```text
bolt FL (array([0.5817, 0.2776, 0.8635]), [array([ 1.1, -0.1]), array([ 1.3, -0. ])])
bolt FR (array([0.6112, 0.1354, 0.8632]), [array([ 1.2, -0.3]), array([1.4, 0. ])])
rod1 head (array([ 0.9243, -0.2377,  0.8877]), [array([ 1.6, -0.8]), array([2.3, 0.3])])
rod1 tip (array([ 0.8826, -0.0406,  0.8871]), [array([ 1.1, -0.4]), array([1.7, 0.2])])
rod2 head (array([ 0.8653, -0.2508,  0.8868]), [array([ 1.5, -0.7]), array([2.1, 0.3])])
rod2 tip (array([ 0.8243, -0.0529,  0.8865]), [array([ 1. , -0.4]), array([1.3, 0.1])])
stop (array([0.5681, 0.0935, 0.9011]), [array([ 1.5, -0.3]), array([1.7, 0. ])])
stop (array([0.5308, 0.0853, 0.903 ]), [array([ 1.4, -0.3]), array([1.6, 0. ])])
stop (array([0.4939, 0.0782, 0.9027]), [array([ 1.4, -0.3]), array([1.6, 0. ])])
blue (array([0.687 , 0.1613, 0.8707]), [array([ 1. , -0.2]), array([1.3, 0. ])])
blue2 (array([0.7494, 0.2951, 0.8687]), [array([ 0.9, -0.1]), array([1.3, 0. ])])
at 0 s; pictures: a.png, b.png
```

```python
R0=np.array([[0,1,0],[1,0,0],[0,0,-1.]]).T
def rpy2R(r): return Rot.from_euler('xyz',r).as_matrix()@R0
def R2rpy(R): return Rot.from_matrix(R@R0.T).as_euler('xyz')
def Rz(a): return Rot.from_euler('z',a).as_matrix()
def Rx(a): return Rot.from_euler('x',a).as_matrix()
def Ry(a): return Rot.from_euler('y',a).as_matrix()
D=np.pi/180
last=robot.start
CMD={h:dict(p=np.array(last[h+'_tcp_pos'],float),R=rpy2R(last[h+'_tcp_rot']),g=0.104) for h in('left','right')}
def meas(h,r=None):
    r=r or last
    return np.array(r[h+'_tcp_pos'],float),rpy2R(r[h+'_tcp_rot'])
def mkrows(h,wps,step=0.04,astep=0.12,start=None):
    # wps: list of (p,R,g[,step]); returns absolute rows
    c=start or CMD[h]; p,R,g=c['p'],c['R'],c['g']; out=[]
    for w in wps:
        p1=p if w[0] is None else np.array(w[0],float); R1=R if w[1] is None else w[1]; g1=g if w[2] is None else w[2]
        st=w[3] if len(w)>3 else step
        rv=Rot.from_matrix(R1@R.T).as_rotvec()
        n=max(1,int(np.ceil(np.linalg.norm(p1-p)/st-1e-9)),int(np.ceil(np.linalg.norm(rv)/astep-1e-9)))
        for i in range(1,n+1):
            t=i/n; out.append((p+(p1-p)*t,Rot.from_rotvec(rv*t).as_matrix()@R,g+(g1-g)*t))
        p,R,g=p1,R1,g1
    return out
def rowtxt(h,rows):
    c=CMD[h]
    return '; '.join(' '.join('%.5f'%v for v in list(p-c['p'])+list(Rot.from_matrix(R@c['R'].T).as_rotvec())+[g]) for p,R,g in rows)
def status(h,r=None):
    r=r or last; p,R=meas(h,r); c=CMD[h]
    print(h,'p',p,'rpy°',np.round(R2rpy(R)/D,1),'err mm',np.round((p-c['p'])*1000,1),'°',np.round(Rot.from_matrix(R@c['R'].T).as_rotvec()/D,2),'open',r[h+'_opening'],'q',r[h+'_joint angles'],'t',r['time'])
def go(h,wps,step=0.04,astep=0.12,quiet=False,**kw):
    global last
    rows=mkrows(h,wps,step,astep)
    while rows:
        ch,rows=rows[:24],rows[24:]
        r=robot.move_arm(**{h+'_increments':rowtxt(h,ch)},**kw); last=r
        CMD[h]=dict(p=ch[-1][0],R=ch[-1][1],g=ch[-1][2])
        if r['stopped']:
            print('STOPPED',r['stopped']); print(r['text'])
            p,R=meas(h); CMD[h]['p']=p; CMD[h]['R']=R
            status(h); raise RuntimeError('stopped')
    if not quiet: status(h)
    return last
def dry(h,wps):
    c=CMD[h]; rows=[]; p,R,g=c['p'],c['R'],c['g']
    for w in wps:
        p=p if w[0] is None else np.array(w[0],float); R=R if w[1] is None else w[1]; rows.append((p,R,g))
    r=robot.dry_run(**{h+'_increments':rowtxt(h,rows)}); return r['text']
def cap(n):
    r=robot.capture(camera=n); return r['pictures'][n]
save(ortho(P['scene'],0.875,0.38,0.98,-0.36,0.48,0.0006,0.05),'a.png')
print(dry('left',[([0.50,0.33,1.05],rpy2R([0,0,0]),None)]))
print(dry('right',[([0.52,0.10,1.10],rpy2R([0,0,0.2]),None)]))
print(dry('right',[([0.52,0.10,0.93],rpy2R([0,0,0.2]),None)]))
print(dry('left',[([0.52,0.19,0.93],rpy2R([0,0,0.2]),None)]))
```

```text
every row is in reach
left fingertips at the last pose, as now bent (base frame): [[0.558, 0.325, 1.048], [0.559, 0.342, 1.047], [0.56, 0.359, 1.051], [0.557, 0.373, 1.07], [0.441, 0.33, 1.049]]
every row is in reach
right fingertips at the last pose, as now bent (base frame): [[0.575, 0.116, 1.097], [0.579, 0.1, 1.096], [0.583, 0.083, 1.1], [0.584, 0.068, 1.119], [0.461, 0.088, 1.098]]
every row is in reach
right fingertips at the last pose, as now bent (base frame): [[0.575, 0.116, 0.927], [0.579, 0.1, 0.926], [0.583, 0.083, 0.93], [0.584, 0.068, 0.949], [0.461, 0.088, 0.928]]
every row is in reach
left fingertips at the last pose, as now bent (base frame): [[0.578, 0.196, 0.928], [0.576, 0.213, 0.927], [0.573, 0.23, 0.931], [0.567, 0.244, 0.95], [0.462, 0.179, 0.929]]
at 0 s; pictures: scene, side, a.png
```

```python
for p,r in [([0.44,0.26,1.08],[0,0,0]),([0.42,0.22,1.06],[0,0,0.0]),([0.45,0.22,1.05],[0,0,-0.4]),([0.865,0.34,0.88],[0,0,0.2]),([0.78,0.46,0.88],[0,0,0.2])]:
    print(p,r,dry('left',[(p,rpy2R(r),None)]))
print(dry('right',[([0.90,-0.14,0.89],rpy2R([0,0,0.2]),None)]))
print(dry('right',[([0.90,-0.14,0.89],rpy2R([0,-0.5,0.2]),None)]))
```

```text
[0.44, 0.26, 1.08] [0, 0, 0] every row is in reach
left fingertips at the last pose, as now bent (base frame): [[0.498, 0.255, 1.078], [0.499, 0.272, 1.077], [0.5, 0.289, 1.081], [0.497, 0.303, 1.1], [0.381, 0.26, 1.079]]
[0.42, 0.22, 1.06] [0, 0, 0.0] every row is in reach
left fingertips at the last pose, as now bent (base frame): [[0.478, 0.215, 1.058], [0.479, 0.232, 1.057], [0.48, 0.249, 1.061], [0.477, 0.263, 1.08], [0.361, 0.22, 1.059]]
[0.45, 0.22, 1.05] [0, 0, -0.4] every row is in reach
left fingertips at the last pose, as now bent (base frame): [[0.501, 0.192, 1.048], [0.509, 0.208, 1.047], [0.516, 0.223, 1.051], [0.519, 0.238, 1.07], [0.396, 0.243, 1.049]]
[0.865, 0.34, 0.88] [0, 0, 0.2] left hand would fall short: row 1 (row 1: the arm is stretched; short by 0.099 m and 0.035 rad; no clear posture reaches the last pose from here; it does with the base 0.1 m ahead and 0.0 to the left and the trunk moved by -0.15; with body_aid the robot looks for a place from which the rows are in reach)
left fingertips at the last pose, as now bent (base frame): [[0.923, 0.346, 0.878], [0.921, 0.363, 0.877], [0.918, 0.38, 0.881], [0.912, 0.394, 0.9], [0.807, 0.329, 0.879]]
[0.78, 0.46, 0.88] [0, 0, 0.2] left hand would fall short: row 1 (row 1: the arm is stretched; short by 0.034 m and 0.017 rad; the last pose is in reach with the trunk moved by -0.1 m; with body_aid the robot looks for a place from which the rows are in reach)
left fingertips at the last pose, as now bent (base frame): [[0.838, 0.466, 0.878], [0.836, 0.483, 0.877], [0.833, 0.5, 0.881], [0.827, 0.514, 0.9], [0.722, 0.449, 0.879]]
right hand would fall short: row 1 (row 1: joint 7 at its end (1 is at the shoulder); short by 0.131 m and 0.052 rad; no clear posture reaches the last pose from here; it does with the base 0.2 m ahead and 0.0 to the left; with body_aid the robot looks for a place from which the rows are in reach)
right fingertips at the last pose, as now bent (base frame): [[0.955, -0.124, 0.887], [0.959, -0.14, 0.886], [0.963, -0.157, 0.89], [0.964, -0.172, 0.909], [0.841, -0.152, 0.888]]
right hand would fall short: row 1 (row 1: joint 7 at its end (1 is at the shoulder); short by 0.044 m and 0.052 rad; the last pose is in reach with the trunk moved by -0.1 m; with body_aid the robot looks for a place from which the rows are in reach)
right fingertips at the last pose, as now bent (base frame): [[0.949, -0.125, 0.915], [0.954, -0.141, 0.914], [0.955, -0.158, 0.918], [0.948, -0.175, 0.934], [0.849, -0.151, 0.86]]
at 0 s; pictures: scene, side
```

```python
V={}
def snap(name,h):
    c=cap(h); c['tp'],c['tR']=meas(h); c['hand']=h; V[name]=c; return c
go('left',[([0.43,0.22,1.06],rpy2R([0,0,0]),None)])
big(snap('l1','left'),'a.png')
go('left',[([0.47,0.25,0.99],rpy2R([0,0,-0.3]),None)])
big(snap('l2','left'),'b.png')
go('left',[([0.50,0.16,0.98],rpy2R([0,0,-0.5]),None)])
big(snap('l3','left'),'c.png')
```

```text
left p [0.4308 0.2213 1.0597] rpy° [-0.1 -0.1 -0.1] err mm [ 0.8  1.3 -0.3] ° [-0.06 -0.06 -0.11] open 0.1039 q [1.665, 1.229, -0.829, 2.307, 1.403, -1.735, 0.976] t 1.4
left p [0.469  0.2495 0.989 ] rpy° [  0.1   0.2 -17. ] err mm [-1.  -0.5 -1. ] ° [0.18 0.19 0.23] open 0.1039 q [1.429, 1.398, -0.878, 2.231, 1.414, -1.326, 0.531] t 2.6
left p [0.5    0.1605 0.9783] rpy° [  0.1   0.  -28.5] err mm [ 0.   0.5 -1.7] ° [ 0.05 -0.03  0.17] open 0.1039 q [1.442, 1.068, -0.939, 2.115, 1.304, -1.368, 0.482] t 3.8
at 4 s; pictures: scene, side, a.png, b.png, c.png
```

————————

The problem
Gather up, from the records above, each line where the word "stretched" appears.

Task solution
[0.865, 0.34, 0.88] [0, 0, 0.2] left hand would fall short: row 1 (row 1: the arm is stretched; short by 0.099 m and 0.035 rad; no clear posture reaches the last pose from here; it does with the base 0.1 m ahead and 0.0 to the left and the trunk moved by -0.15; with body_aid the robot looks for a place from which the rows are in reach)
[0.78, 0.46, 0.88] [0, 0, 0.2] left hand would fall short: row 1 (row 1: the arm is stretched; short by 0.034 m and 0.017 rad; the last pose is in reach with the trunk moved by -0.1 m; with body_aid the robot looks for a place from which the rows are in reach)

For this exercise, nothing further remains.